Welche Fristen gelten für die Insolvenzanmeldung?

Der Insolvenzantrag ist ohne schuldhaftes Zögern zu stellen, spätestens drei Wochen nach Eintritt der Zahlungsunfähigkeit und sechs Wochen nach Eintritt der Überschuldung. Diese Fristen sind Höchstgrenzen, keine Wartezeiten.

Das bedeutet: Sobald ein Insolvenzgrund objektiv vorliegt, muss die Geschäftsleitung umgehend handeln. Die Drei-Wochen-Frist darf nur ausgeschöpft werden, wenn in dieser Zeit eine Sanierung ernsthaft und erfolgversprechend betrieben wird. Ist die Sanierung offensichtlich aussichtslos, muss der Antrag deutlich früher gestellt werden. Die Geschäftsleitung ist deshalb verpflichtet, die finanzielle Lage laufend zu überwachen. Die Zahl der Fälle ist hoch: Das Statistische Bundesamt zählte 2025 rund 24.064 beantragte Unternehmensinsolvenzen, ein Anstieg um 10,3 Prozent gegenüber dem Vorjahr und der höchste Wert seit 2014.

💡 Expert Insight

Die verbreitete Vorstellung, man habe nach der Insolvenzreife pauschal drei Wochen Zeit, ist gefährlich. Die Frist ist eine Höchstgrenze, an das Ausschöpfen sind Bedingungen geknüpft. Wer die drei Wochen nutzt, ohne in dieser Zeit belegbar an einer Sanierung zu arbeiten, handelt bereits pflichtwidrig. In der Praxis rekonstruiert ein Gutachter später tagesgenau, ab wann Zahlungsunfähigkeit vorlag. Deshalb ist ein laufendes Liquiditätsmonitoring der beste Schutz, nicht das Vertrauen auf die Frist.

Wann liegt ein Insolvenzgrund vor?

Ein Insolvenzgrund liegt bei Zahlungsunfähigkeit oder Überschuldung vor. Beide lösen die Antragspflicht aus, während die drohende Zahlungsunfähigkeit nur ein Antragsrecht begründet.

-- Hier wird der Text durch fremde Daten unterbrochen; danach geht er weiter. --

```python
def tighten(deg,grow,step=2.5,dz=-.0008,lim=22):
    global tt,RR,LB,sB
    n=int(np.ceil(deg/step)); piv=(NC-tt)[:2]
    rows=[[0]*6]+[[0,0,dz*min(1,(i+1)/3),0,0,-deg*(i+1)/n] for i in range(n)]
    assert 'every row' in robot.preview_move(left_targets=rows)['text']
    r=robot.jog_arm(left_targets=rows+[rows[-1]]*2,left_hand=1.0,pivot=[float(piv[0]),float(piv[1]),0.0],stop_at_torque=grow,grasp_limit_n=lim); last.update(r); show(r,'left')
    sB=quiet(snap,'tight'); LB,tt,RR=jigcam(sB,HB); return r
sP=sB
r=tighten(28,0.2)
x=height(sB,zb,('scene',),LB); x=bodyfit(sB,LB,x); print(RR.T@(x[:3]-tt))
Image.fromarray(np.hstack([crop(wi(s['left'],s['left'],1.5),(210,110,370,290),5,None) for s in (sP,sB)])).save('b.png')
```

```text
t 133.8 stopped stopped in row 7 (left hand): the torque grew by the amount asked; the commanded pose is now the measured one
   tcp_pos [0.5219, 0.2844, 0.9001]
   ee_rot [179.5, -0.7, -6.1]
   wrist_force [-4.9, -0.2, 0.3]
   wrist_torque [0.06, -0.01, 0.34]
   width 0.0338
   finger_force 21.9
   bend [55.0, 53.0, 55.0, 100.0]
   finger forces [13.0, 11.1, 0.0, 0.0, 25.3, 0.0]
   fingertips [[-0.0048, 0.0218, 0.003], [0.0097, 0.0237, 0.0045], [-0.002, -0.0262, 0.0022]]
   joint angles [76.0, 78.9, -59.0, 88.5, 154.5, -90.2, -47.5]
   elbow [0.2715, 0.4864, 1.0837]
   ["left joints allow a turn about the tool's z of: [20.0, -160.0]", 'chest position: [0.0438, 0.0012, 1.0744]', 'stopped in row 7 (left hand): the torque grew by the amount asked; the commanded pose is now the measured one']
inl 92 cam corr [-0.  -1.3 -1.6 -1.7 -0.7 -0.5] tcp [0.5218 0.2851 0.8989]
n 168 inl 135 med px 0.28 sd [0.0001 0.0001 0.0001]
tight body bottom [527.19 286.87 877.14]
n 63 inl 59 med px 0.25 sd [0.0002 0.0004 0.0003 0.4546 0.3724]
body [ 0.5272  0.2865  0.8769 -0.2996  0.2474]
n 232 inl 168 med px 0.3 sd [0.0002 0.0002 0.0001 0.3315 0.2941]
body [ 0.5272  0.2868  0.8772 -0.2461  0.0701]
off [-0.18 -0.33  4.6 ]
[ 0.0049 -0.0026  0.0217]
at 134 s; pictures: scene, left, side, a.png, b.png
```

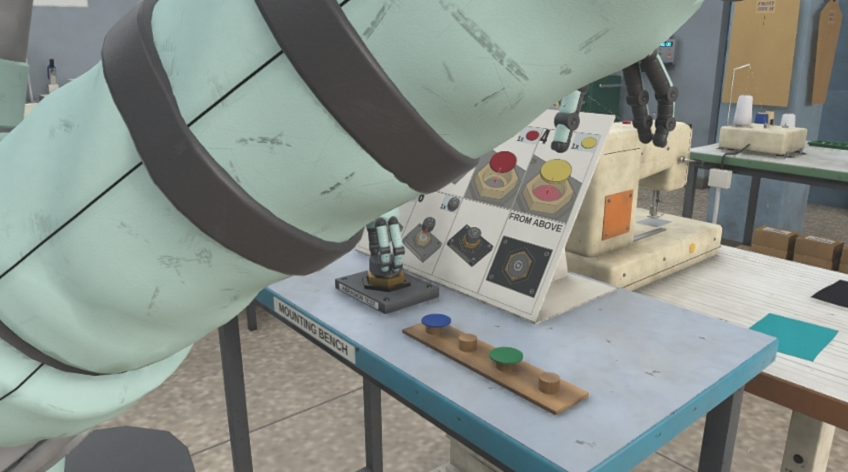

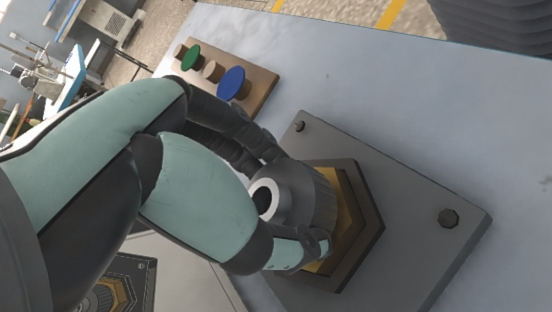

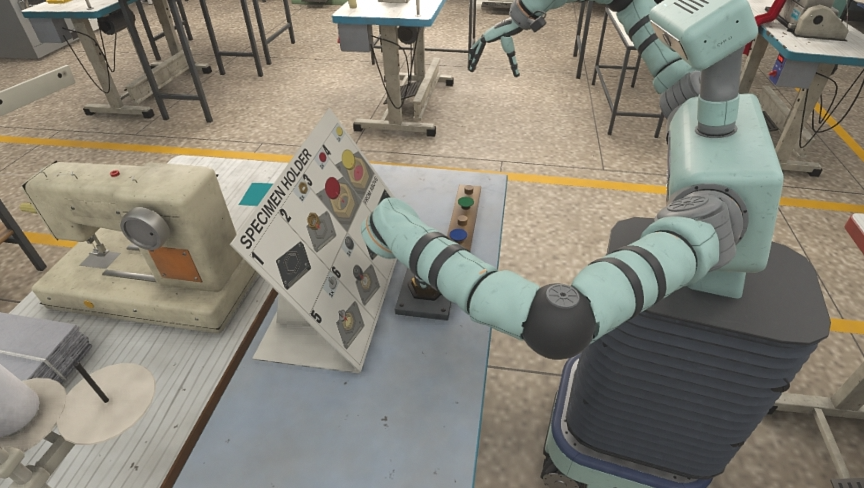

Zahlungsunfähigkeit nach Paragraf 17 der Insolvenzordnung bedeutet, dass ein Unternehmen seine fälligen Verbindlichkeiten nicht mehr begleichen kann. Nach der Rechtsprechung liegt sie vor, wenn mehr als zehn Prozent der fälligen Verbindlichkeiten über einen Zeitraum von drei Wochen nicht bezahlt werden können. Eine bloße Zahlungsstockung genügt nicht. Überschuldung nach Paragraf 19 liegt vor, wenn das Vermögen die Verbindlichkeiten nicht mehr deckt und keine positive Fortführungsprognose besteht. Diese Prognose betrachtet einen Zeitraum von zwölf Monaten. Die drohende Zahlungsunfähigkeit nach Paragraf 18 dagegen begründet keine Pflicht, sondern eröffnet den Weg in frühe Sanierungsverfahren wie das StaRUG oder das Schutzschirmverfahren. Wie eine Sanierung in eigener Regie funktioniert, beschreibt der Beitrag zur Eigenverwaltung und zum Schutzschirmverfahren.

Wie meldet man Insolvenz an?

Die Insolvenz wird durch einen schriftlichen Antrag beim Insolvenzgericht angemeldet, das am Amtsgericht des Unternehmenssitzes angesiedelt ist. Antragsberechtigt und verpflichtet ist die Geschäftsleitung.

Dem Antrag sind Unterlagen zur wirtschaftlichen Lage beizufügen, etwa ein Verzeichnis der Gläubiger und der Vermögenswerte. Bei einer angestrebten Sanierung in Eigenverwaltung kommt eine Eigenverwaltungsplanung hinzu. Nach Eingang bestellt das Gericht in der Regel einen Gutachter, der das Vorliegen des Insolvenzgrundes prüft, und eröffnet bei Insolvenzreife das Verfahren. Ab der Eröffnung übernimmt ein Insolvenzverwalter die Verwaltung, sofern nicht die Eigenverwaltung angeordnet wird. Welche Gläubiger dann in welcher Reihenfolge bedient werden, erklärt der Beitrag dazu, wer im Insolvenzverfahren zuerst Geld bekommt.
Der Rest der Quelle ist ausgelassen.